ラグビーワールドカップでも注目されましたが、トップアスリート達のフィジカルの強さに圧倒されましたね。トレーニングや身体作りなしで試合に出場していたら大けが間違いなし。私ならすぐ骨折してしまうかもと思いながら観戦しておりました。激しい戦いの中でしっかりとパフォーマンスを発揮し、結果を出していく選手達の姿に魅了された方も多いのではないでしょうか。トップアスリート達のパフォーマンス向上のためには、長年積み上げてきたトレーニングは勿論のこと『食』が大きく関わっていることは広く認知されていますね。

 

 

 

なぜ食事が大事なの?

練習などでエネルギー消耗をした後に食事に気を配らないでいると、筋肉消耗や疲労回復が遅れてしまいます。疲労が蓄積すると、コンディションの低下やケガの原因にもなります。

まずは食事で気をつける基本事項からご紹介したいと思います。

 

 

強い身体をつくるためのルール

朝食をしっかりと摂る

人は眠っている間にもカロリーを消費しています。アスリートに限らず1日の始まりの朝食は眠っていた脳を目覚めさせてくれるので、主食、主菜、副菜、汁物をバランスよく摂取しましょう。朝食を抜いて運動をすると筋肉を分解してしまいます。

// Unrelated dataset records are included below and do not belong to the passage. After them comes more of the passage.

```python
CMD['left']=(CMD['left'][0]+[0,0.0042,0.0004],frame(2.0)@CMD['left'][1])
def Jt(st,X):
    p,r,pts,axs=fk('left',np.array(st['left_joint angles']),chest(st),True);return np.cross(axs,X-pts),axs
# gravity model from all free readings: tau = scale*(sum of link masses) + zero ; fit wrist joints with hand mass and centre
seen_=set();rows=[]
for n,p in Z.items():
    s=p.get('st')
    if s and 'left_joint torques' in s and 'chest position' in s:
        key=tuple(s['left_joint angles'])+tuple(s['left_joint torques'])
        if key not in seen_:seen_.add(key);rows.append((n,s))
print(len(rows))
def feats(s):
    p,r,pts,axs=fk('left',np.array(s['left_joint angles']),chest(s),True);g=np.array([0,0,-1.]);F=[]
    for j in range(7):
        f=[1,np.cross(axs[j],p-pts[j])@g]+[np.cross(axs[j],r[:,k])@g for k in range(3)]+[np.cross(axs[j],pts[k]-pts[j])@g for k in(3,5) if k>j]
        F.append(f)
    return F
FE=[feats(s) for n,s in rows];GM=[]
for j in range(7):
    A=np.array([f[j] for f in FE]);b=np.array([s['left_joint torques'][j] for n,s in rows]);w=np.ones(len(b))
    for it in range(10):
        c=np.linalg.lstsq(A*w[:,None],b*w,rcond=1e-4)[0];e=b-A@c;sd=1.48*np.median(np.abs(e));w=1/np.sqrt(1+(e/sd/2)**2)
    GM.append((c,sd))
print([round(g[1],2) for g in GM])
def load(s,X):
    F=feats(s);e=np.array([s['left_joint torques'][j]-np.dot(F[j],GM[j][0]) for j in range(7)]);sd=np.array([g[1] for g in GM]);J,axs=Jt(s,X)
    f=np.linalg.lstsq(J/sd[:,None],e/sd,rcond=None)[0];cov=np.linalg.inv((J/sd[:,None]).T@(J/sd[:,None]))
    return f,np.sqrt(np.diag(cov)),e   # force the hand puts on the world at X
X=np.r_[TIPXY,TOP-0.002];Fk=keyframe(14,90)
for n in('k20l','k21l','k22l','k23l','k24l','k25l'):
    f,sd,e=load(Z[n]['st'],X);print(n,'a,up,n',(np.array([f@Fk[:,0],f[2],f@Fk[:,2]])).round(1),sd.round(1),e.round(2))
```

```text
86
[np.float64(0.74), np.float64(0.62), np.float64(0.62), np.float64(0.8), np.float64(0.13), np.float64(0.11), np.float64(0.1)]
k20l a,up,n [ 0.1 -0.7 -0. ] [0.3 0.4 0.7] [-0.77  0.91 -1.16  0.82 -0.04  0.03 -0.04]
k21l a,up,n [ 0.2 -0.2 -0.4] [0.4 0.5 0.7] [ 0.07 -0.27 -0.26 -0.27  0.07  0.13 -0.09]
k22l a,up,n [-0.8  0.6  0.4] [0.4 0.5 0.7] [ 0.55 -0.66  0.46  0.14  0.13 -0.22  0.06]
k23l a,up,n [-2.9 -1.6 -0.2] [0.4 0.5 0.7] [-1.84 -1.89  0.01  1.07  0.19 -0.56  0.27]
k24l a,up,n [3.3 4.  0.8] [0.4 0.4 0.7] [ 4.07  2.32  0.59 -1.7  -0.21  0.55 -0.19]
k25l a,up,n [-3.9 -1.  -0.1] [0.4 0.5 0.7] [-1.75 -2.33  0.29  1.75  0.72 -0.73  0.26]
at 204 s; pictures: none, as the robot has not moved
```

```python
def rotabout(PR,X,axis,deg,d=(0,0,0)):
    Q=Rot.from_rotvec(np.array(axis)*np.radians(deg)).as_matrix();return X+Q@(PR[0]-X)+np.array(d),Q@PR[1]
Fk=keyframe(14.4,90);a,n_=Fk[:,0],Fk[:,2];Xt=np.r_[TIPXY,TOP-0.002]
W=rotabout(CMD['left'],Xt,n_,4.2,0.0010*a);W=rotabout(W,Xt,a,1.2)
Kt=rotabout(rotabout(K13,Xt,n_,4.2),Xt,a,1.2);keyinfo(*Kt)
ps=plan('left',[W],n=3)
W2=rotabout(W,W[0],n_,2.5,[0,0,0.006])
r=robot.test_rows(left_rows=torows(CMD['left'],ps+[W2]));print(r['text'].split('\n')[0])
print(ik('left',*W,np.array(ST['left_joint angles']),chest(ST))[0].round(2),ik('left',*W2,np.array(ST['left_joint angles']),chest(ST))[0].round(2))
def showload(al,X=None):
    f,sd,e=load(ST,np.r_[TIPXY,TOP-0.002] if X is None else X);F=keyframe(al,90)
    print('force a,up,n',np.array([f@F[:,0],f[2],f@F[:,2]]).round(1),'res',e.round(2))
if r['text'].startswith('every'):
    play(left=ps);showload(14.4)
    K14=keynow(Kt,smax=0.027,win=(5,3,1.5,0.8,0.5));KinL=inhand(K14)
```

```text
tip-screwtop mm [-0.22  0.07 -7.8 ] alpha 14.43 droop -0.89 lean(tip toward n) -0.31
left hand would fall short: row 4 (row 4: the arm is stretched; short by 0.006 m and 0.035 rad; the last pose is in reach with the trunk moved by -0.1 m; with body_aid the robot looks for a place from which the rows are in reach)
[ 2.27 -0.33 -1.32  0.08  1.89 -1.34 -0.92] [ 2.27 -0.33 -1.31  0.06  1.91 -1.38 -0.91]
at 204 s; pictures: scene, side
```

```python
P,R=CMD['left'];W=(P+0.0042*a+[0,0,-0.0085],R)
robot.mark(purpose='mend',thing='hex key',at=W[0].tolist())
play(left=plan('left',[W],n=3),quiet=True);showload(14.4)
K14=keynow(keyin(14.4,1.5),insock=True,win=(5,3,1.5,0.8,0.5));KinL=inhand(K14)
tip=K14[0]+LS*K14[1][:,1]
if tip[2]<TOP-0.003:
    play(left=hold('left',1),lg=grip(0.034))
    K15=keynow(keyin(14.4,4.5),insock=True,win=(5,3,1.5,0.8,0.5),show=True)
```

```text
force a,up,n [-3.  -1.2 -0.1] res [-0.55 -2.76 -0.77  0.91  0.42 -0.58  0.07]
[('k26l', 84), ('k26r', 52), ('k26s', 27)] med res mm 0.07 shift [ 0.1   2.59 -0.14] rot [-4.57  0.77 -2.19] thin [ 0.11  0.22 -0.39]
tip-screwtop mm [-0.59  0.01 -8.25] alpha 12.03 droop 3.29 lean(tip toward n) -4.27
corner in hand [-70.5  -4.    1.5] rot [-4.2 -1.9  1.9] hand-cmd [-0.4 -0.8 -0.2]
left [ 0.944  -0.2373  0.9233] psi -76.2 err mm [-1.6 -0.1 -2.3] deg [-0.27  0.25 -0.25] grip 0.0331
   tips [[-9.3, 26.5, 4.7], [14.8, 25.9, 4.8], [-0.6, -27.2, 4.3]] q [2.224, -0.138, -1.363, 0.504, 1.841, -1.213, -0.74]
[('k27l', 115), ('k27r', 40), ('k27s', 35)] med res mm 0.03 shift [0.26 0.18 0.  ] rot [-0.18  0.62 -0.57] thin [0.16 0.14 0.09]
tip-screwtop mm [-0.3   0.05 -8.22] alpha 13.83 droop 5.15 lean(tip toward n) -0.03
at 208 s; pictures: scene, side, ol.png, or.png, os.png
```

エネルギー消費の多いスポーツ選手の場合はカロリー摂取を意識することも大事です。時間がない場合はゼリー飲料などでも必ず補給しましょう。サプリメントなどに頼りすぎると内臓も疲れてしまうので要注意。

 

1日3食バランスよく食べる

主食の他におかずは毎回食べましょう。主菜となるおかずはたんぱく質が豊富で筋肉の栄養源となります。たんぱく質が足りないと筋肉が減ってしまいます。魚類や海藻類に豊富なカルシウムやマグネシウムは骨を作る材料となり、筋肉の収縮を助ける働きをするのでケガ予防にも繋がります。また野菜や果物は生で食べることが多いため、ビタミンが加熱で失われる事もありません。クエン酸が豊富な物が多いので疲労回復にも役立ちます。バランスよく栄養素を摂取することであらゆる方向から身体作りのサポートができます。

 

食べるタイミングを考えて補食を摂取する

運動前後や合間の補食でエネルギー補給することで消耗した栄養素を補充できます。特に運動後はできるだけ早いタイミングで『たんぱく質』『糖質』『ビタミン』等を補給することが疲労回復に役立ちます。

 

水分を積極的に摂る

運動中は発汗の為体内の水分が不足します。水分補給がおろそかになるとパフォーマンスの低下だけでなく熱中症などの危険も伴うので、のどが乾く前にこまめに補給することを心掛けましょう。

 

実行できていることはありましたか?種目や試合前などでは更に食事の摂り方も変わってきますが、大まかなルールを実践するだけでも健康で丈夫な身体作りができ、パフォーマンス向上につながります。完璧な食事を続けるのは難しいこともありますが、ぜひ意識してみてくださいね。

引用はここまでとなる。